For the Congress, Kishore has proposed a blockbuster initiative: Making Priyanka Gandhi the party’s candidate for Chief Minister. This is a high-risk, potentially high-outcome idea. In the 19th century, there was a movement for “heroic medicine” in Europe. It entailed taking risky steps that could cure immediately but also potentially threaten a patient’s well-being: Cure or kill, to use shorthand. The Priyanka Gandhi option is the political equivalent of ‘heroic medicine’ for the Congress.

What could be the underlying logic? Uttar Pradesh is a polity comprising several community and caste groups and each electoral victor in recent years has had to weld a successful coalition. If one segment is brought on board, it is easier to appeal to other segments and groups. Without that first group, of course, there is a viability problem. In recent years in the State, the BSP, the SP and even the BJP have begun with a base vote. The Congress does not have a single demographic unit that is loyal to it. It has no core vote around which to gather the incremental vote; its loyal vote is ageing and voting from memory.

Kishore’s calculation could be that bringing a Nehru-Gandhi family member, especially an untested one such as Priyanka Gandhi, would be the tonic to attract a certain quantum of Brahmin voters and Muslims. This will bring the Congress into contention and from then on a sustained and sharp-focused election campaign could draw in urban voters from the many towns of Uttar Pradesh and other floating members of the electorate.

In theory, this is a fair assessment. In 1999, it took a short burst from Priyanka Gandhi to snatch the Brahmin vote from the BJP in Amethi. This reduced Arun Nehru (then the BJP candidate) from an obvious front-runner to fourth place. Precisely the same mechanism, of using a Nehru-Gandhi family member as chief ministerial nominee, had been speculated upon in 2007, with Rahul Gandhi suggested for the role.

Can all this hold true today? There are several factors and caveats that need to be considered here.
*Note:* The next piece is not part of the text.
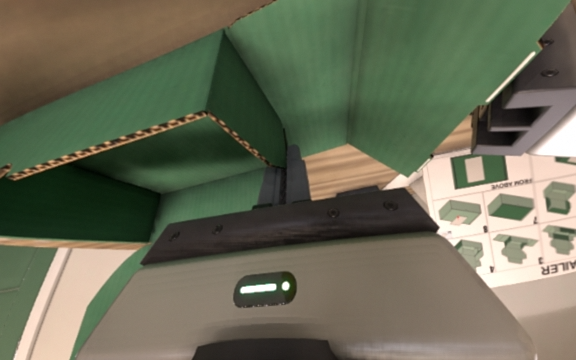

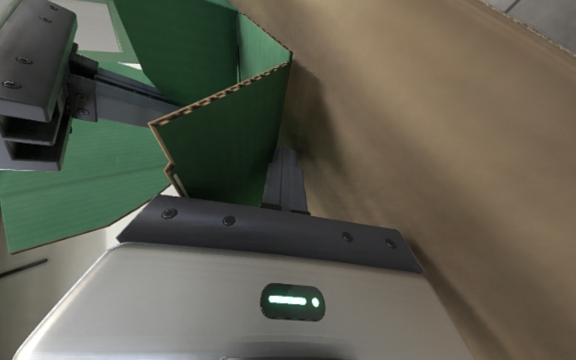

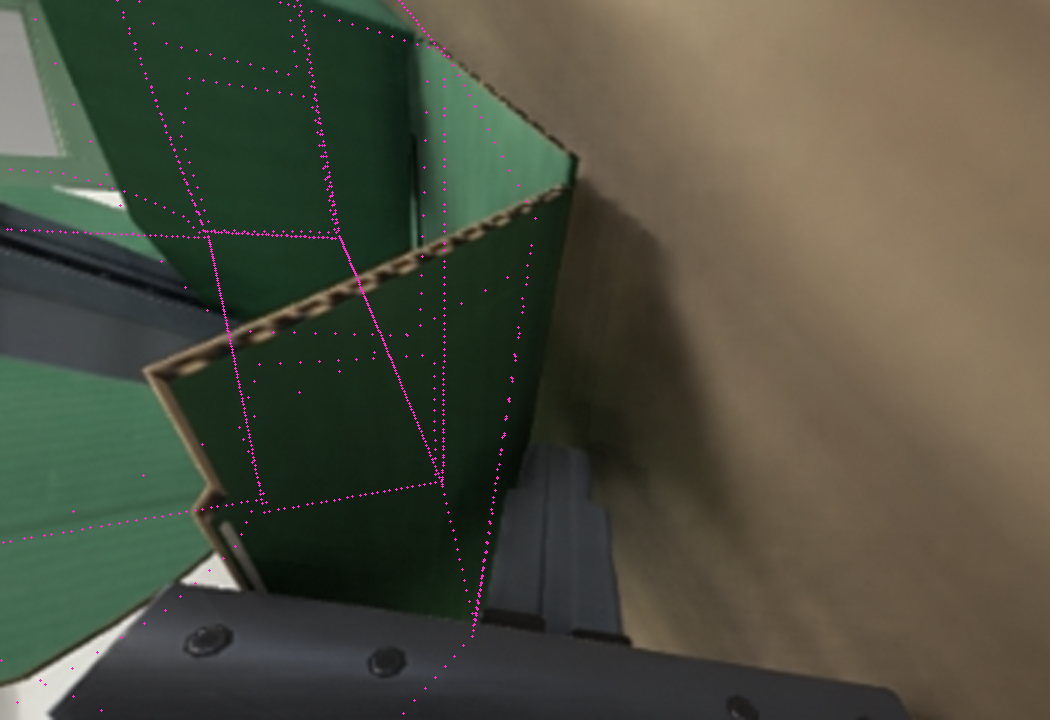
Much water has flown down the Gangetic plains since 1999 or even 2007. The freshness and untested nature of the Nehru-Gandhi siblings has given way to a degree of listlessness and fatigue, if not ridicule and downright hostility. Younger voters have no memories of Atal Bihari Vajpayee’s Government, let alone of the peak of the Nehru-Gandhi dynasty and of Indira and Rajiv Gandhi. After the UPA years, and following a series of start-stop political attempts, Rahul Gandhi can no longer be sold as an innocent newcomer, untainted by office and power.

While his sister has been outside formal politics, some of the UPA era’s power overhang would have affected her too. True, if she becomes a chief ministerial candidate she will take away a lot of attention, if nothing else. Yet, she could also draw attention to her husband, and how that will play out is another story. More than that, the Nehru-Gandhi template of all or nothing, of making its members either Prime Minister or take no position, will need to be revised if Priyanka Gandhi is to present herself as chief ministerial hopeful. This may seem a small matter for most politicians; in the self-created and self-serving mythology of the Nehru-Gandhi universe it amounts to an astral explosion.
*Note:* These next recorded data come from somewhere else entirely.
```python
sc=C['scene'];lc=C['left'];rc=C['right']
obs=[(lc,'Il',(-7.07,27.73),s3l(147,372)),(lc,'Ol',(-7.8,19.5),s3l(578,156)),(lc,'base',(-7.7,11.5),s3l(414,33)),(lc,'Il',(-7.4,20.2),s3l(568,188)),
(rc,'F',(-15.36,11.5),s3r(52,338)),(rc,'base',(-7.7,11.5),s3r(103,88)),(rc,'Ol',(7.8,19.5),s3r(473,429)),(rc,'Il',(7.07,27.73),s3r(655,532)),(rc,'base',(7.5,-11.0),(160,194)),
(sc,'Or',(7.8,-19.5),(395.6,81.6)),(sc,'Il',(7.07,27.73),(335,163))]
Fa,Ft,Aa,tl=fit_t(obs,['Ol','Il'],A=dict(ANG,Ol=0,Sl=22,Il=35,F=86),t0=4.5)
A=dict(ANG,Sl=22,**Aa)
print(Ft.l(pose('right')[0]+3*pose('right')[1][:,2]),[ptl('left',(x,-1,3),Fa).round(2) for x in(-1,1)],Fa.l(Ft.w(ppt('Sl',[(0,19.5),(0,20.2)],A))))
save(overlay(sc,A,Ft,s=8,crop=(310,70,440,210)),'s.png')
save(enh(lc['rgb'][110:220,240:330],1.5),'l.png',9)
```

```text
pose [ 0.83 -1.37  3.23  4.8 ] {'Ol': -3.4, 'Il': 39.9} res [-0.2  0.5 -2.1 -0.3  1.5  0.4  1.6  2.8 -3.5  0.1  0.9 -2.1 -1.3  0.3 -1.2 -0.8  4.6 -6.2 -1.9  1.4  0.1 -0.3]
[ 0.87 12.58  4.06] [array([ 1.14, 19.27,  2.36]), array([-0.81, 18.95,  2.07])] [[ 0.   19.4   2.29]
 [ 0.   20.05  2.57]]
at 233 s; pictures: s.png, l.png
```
Presume Kishore’s counsel is heeded and the experiment is taken up. What next? Let us take a generous view and decide that Priyanka Gandhi will be a rousing campaigner and move the Congress to 100-125 seats (in a State Assembly of 403). Do note that even these numbers seem absolute fantasy at the moment, but let us just believe they will occur. At this stage, there will be a surge in the Congress to scale up the Priyanka model and expand it to the rest of the country, to promote her to a national role and junk Rahul Gandhi. How the family will cope with that, remains a piquant question.
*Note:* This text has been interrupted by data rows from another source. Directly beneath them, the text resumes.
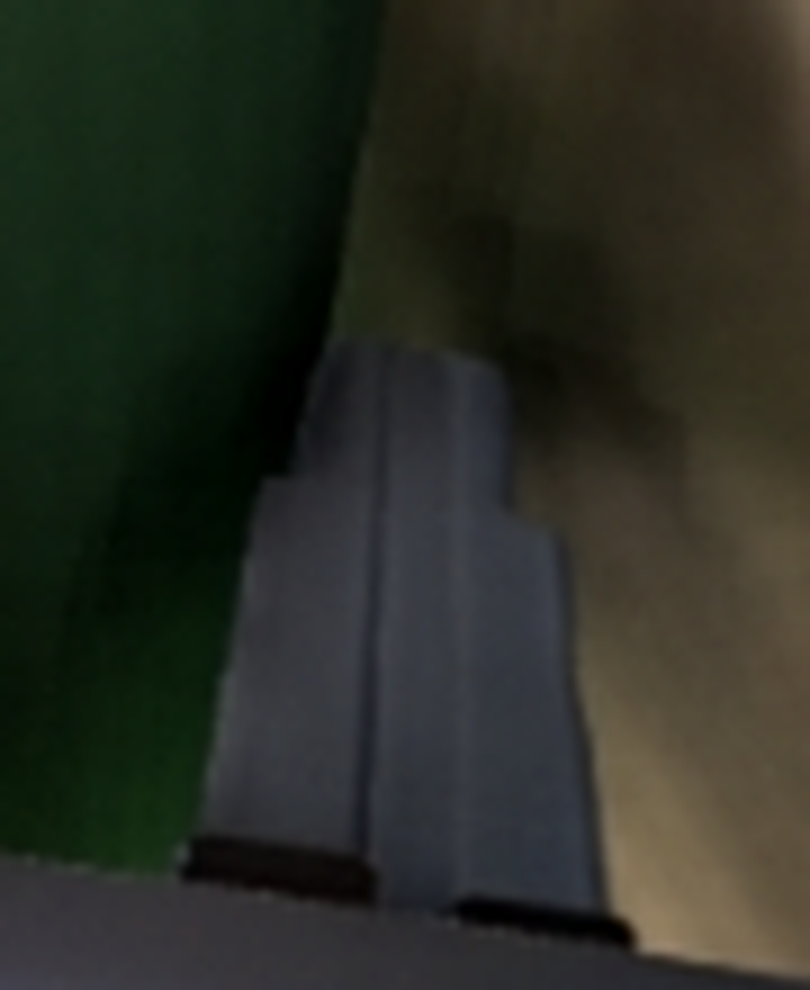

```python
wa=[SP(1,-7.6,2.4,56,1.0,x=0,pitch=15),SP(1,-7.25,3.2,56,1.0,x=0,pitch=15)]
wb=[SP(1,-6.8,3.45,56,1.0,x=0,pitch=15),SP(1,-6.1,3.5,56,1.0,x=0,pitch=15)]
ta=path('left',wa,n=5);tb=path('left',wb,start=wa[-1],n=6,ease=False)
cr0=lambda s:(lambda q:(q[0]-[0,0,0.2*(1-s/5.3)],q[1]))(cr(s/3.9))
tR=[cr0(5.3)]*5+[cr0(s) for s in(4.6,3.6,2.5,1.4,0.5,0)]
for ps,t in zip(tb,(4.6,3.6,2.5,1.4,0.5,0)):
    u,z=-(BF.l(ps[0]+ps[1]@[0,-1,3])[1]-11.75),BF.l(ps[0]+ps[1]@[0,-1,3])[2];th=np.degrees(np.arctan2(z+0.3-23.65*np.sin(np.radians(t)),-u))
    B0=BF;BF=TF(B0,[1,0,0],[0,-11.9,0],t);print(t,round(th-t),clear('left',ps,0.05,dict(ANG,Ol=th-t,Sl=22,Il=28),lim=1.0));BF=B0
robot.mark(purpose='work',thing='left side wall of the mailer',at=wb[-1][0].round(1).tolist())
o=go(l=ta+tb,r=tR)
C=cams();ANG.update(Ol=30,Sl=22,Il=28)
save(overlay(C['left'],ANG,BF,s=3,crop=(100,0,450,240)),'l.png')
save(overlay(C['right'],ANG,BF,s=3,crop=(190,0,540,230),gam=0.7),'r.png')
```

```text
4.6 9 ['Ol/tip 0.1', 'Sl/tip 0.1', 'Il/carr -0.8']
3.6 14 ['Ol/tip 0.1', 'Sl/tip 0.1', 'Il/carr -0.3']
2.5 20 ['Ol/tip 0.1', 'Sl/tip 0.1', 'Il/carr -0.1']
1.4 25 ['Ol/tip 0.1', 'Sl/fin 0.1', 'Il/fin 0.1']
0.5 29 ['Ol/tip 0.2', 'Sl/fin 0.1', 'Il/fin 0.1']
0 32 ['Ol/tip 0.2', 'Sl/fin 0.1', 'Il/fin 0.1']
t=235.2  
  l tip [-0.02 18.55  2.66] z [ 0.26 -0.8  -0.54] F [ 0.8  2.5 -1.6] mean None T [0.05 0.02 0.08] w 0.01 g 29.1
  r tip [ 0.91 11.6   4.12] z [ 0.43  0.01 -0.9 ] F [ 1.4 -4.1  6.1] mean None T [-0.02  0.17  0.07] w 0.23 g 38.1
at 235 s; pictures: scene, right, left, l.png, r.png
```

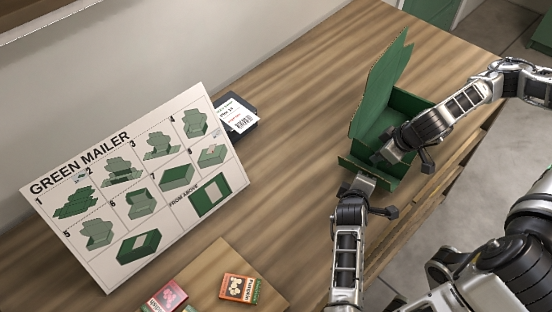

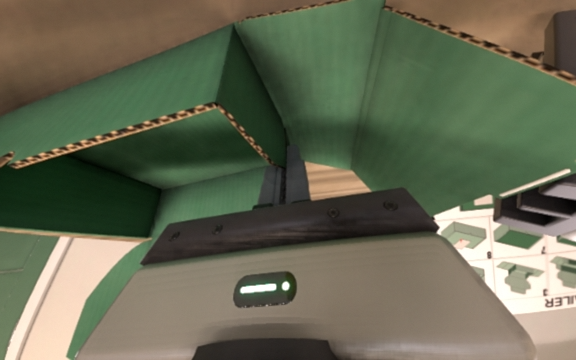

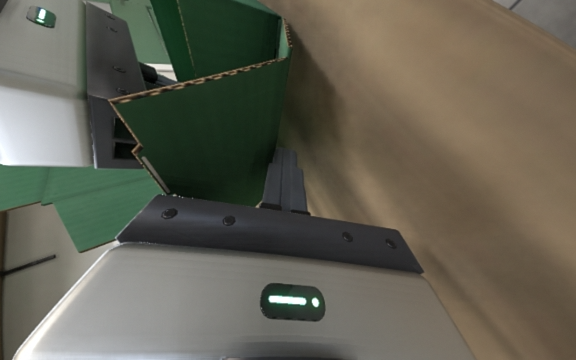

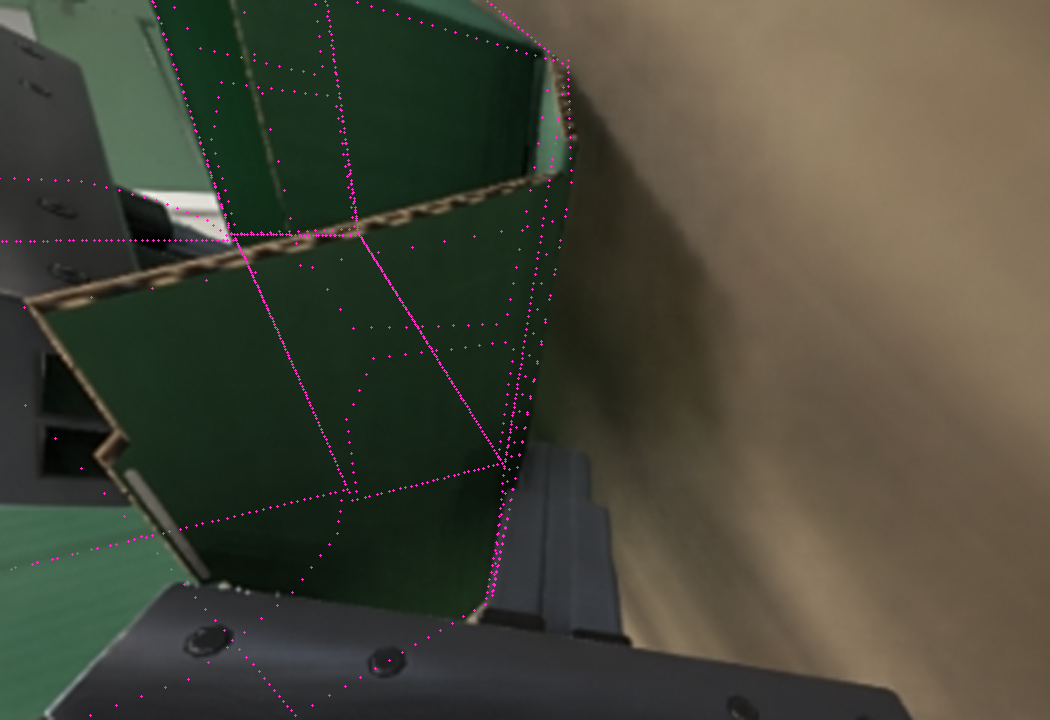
Alternatively, what if the Priyanka project falls flat and she, like her brother in 2012, cannot lift the Congress beyond the 25-30 seat trap. In that situation, the Congress would have exhausted its self-proclaimed brahmastra (weapon of last resort). It will need to prepare for the 2019 general election with a brother vanquished in 2012 and 2014 and a sister vanquished in 2017. After that, would anything matter?